Heather Ozur had been a real estate professional for three years before she joined her area Women’s Council.

“I had moved from the greater Los Angeles area to Palm Springs. I wanted to meet other people,” says Ozur, a real estate professional with The RECollective, Palm Springs, Calif. “I was the youngest person there. I didn’t know anything about volunteering within the business, but I liked the fact that they put on education programs.”

She also began to understand that the members were there for guidance and support.

“If you need anything, there is someone there to help. The next thing you know, you are elected to a board position,” she adds. “But it is a sense of camaraderie, especially in this ever-changing market.”

She took on active roles volunteering and rose through the ranks to the position of 2014 President for Women’s Council of REALTORS® California.

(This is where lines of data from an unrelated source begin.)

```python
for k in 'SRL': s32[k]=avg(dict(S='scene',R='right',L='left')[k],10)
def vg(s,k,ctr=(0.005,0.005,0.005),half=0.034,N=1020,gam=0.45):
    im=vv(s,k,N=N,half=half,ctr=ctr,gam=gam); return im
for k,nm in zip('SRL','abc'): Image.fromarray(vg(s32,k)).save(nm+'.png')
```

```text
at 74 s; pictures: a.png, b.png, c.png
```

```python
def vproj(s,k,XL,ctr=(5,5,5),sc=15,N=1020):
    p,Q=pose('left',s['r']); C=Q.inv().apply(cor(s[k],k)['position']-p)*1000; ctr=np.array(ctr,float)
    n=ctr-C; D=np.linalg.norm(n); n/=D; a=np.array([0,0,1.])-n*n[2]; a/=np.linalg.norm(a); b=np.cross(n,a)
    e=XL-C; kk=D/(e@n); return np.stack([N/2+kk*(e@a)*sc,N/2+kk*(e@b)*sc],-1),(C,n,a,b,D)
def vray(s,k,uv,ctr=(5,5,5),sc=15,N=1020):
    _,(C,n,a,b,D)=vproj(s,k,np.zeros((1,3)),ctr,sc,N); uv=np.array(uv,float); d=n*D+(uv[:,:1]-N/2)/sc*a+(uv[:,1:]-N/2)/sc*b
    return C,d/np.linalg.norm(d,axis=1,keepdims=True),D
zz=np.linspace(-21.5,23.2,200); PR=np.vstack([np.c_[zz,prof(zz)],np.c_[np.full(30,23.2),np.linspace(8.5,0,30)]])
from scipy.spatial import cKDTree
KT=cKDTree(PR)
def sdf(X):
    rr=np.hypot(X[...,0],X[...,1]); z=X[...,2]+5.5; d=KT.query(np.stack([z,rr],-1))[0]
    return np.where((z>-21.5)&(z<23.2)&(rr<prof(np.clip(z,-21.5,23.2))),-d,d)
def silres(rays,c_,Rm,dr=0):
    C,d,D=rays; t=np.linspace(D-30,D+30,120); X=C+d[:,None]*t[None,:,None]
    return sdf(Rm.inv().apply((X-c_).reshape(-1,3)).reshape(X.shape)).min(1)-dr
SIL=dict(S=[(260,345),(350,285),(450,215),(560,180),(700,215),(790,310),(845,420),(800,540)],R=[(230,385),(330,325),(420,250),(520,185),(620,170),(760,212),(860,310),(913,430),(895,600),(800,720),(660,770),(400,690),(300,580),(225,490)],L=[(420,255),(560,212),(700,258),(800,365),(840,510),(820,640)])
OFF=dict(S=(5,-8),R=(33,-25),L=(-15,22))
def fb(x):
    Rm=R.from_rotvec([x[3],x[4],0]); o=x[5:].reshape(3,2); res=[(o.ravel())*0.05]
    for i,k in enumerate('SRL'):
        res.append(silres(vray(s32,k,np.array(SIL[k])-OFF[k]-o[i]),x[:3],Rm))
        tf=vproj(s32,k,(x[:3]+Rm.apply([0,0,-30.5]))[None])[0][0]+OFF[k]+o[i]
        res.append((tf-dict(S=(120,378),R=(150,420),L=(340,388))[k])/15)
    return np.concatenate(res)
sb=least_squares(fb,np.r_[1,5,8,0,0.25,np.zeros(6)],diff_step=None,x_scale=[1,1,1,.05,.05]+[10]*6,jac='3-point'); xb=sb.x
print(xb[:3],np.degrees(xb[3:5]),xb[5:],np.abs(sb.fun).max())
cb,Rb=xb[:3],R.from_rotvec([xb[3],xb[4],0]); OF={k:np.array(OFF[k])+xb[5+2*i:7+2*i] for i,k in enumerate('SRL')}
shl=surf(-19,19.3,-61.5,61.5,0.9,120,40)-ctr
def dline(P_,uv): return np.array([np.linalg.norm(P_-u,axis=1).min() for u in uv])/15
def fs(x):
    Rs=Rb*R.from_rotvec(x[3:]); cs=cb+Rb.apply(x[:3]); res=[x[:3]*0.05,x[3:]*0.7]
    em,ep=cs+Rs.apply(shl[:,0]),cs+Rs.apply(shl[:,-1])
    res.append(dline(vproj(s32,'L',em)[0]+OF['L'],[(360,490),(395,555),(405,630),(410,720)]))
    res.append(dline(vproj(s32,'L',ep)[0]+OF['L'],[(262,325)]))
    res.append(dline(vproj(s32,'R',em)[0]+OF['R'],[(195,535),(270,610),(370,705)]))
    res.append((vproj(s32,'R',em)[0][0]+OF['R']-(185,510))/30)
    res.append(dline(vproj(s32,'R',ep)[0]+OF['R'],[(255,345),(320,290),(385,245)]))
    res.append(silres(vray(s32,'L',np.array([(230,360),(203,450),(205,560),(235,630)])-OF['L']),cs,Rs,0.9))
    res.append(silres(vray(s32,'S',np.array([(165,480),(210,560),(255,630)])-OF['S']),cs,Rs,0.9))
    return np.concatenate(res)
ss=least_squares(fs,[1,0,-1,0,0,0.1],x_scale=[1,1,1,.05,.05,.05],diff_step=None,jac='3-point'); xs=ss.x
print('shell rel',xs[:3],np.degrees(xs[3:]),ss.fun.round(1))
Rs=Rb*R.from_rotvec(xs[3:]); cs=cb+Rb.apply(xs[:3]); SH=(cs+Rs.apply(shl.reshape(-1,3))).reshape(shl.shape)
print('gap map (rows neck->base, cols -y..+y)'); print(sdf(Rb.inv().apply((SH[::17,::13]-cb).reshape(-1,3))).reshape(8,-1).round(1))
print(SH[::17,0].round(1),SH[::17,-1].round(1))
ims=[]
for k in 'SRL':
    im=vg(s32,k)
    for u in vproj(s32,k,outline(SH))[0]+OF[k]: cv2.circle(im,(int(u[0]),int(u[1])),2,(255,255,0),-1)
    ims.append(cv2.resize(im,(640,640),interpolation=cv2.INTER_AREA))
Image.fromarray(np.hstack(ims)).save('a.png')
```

She then served as 2019 National President, and today, she’s the director with the National Association of REALTORS® and 2023 treasurer of the California Association of REALTORS®.

For real estate professionals who want to get involved in the organization, Ozur suggests starting out by attending local council get-togethers. For the younger real estate professionals, she says that the council is the perfect place to acquire some experience in the leadership space. Likewise, Ozur encourages members who have been around a while to lift up those younger in the business.

“We should all show young women that they can do this. Encourage them to stand up and be part of it,” she adds.

The Impact of Margo Wheeler—An Integral Women's Council Member

The late Margo Wheeler loved the Women's Council. It was a bright place where, in the beginning of her career, she witnessed Black women serving as trailblazers.

“When I became a REALTOR®, I didn’t see a lot of women in leadership other than in the Women’s Council,” she said in a recent NAR interview. “When I went to the Women’s Council, there was a full support system there for me (as a woman), but not necessarily for women of color.”

She did, however, watch a fellow Black woman, Maxine Jennings from California, become the national Women’s Council President in 2001, which she said, “gave me the belief that there was a place for me,” she said.

Wheeler became the third woman of color to rise to president in 2011.

Wheeler, who died in January after a battle with cancer, had retired after 20 years in the United States Army. She served as a real estate professional in Tacoma, Wash., and maintained active involvement in leadership roles with the council and the NAR, including becoming its 2023 Vice President of Association Affairs.